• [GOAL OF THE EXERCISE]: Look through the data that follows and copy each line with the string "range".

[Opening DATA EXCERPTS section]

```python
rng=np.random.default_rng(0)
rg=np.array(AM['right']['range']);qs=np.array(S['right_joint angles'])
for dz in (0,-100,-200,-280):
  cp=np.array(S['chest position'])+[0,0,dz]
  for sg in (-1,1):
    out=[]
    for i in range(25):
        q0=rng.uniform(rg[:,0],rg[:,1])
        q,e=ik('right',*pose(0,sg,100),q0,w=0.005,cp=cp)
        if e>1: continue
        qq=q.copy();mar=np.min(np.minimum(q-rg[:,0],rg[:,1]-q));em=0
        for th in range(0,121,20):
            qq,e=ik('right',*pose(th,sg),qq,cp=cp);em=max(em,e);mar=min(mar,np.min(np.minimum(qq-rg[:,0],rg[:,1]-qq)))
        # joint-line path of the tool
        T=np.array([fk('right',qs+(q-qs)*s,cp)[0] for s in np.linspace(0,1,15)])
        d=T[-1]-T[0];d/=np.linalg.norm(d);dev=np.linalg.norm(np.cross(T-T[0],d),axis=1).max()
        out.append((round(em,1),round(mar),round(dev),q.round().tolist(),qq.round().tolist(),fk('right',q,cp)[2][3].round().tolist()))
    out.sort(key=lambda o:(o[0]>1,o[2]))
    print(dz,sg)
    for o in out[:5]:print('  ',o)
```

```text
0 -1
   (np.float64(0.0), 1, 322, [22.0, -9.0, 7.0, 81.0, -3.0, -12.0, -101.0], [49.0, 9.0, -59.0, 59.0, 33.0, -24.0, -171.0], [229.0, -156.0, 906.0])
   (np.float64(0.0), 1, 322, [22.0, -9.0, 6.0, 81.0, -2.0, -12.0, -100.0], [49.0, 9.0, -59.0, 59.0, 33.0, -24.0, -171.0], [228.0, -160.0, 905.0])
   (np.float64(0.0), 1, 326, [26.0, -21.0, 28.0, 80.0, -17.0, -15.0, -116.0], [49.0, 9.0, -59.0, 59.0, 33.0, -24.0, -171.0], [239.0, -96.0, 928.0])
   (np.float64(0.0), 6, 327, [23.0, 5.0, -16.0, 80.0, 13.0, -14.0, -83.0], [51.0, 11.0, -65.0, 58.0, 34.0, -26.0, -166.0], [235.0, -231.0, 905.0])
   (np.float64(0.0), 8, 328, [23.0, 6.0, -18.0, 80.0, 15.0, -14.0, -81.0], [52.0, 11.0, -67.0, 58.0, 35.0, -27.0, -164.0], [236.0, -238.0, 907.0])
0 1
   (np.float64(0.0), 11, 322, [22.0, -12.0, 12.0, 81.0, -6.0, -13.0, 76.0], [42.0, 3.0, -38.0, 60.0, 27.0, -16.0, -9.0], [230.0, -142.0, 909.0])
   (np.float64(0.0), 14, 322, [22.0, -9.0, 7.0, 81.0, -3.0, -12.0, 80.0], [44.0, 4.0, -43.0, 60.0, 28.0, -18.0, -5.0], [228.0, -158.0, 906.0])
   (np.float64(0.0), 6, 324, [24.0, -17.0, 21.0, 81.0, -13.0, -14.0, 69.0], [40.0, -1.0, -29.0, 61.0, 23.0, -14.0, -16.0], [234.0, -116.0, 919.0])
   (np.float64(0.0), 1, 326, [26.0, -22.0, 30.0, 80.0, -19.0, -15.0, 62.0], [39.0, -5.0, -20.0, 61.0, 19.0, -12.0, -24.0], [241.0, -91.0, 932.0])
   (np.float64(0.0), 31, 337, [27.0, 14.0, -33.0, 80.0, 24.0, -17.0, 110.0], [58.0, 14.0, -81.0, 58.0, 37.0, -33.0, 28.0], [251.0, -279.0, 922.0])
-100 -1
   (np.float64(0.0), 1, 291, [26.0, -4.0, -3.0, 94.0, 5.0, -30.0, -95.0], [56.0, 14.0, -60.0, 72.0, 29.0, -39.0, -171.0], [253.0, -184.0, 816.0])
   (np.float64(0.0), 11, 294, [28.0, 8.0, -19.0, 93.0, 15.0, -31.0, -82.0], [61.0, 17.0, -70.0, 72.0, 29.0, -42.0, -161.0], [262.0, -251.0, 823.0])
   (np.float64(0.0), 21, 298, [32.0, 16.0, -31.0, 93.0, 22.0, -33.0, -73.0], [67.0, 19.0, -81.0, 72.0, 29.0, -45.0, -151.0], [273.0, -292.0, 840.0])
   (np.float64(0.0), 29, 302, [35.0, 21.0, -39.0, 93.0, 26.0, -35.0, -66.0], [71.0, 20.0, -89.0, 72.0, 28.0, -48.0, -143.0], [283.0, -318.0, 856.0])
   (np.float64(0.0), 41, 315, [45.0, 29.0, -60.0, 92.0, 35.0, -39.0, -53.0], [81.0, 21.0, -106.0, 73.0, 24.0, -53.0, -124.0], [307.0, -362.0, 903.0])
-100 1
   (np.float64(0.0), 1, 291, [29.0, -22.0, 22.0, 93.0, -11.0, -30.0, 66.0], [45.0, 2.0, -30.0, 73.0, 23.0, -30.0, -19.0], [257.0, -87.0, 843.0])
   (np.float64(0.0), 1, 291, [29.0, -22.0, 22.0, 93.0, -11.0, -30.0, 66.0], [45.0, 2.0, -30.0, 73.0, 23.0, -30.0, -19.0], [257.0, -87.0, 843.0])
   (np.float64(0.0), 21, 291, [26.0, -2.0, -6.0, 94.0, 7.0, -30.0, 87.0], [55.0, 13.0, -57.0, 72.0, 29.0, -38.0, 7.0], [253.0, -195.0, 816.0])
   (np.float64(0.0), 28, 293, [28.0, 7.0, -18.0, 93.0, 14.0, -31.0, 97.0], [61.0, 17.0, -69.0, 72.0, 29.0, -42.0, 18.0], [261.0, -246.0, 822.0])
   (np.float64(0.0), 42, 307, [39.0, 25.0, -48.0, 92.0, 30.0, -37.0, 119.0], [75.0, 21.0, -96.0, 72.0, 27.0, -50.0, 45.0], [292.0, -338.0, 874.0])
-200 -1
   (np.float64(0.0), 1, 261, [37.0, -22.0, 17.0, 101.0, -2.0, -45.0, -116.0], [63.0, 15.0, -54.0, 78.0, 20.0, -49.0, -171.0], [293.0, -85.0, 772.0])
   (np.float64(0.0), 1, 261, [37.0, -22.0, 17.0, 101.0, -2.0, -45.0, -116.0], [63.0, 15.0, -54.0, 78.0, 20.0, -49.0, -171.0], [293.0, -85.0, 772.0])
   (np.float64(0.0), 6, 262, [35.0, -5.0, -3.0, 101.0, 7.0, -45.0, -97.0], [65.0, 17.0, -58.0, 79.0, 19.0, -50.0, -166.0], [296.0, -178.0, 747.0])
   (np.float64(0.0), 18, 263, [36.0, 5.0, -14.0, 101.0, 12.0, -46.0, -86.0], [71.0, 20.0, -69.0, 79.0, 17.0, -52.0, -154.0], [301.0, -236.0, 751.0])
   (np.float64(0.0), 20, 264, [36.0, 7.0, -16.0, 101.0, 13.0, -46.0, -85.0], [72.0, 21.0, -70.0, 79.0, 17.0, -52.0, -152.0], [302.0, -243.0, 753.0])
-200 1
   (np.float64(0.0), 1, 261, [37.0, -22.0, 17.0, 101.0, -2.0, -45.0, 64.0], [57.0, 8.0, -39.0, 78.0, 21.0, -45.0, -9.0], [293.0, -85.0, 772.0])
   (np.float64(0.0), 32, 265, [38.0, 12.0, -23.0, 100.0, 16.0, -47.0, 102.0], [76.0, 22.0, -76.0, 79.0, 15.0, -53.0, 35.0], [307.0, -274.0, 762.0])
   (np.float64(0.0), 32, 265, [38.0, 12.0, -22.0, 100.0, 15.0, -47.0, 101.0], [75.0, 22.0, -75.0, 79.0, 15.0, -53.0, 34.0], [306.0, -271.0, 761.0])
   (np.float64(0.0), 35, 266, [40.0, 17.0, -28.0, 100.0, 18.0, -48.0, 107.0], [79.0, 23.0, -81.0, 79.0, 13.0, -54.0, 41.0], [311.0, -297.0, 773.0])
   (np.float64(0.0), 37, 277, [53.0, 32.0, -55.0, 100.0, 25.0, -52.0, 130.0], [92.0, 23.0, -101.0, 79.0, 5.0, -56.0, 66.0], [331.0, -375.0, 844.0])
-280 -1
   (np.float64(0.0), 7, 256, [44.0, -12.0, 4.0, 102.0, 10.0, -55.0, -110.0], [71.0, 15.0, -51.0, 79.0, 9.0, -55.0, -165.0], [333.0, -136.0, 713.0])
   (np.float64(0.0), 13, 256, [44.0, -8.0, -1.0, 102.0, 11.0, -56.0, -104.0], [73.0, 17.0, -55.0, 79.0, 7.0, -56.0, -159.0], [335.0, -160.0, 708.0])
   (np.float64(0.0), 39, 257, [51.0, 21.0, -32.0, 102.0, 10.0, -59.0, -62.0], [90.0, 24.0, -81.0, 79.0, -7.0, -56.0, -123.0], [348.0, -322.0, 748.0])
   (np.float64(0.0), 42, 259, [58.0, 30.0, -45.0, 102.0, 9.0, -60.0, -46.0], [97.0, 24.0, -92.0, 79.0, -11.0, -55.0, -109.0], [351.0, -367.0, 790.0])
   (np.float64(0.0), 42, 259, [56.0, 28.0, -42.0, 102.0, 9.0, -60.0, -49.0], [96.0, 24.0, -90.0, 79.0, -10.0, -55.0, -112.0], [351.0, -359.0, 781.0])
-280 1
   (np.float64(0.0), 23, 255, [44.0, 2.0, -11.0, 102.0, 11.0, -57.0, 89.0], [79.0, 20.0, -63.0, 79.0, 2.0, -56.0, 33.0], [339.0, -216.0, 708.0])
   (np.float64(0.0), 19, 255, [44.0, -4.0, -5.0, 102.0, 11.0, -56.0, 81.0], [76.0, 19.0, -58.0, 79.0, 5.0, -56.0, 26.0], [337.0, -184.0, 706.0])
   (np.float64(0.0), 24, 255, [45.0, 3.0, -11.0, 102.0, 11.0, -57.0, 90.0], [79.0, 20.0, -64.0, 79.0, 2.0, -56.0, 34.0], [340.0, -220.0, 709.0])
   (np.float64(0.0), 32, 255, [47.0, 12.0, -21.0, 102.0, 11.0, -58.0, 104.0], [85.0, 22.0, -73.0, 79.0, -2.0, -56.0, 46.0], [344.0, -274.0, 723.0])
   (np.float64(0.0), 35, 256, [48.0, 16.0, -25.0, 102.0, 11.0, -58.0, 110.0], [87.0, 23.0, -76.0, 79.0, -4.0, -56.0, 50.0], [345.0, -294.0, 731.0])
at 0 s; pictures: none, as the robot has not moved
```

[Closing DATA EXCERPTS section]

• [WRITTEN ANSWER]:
rg=np.array(AM['right']['range']);qs=np.array(S['right_joint angles'])
    for i in range(25):
        for th in range(0,121,20):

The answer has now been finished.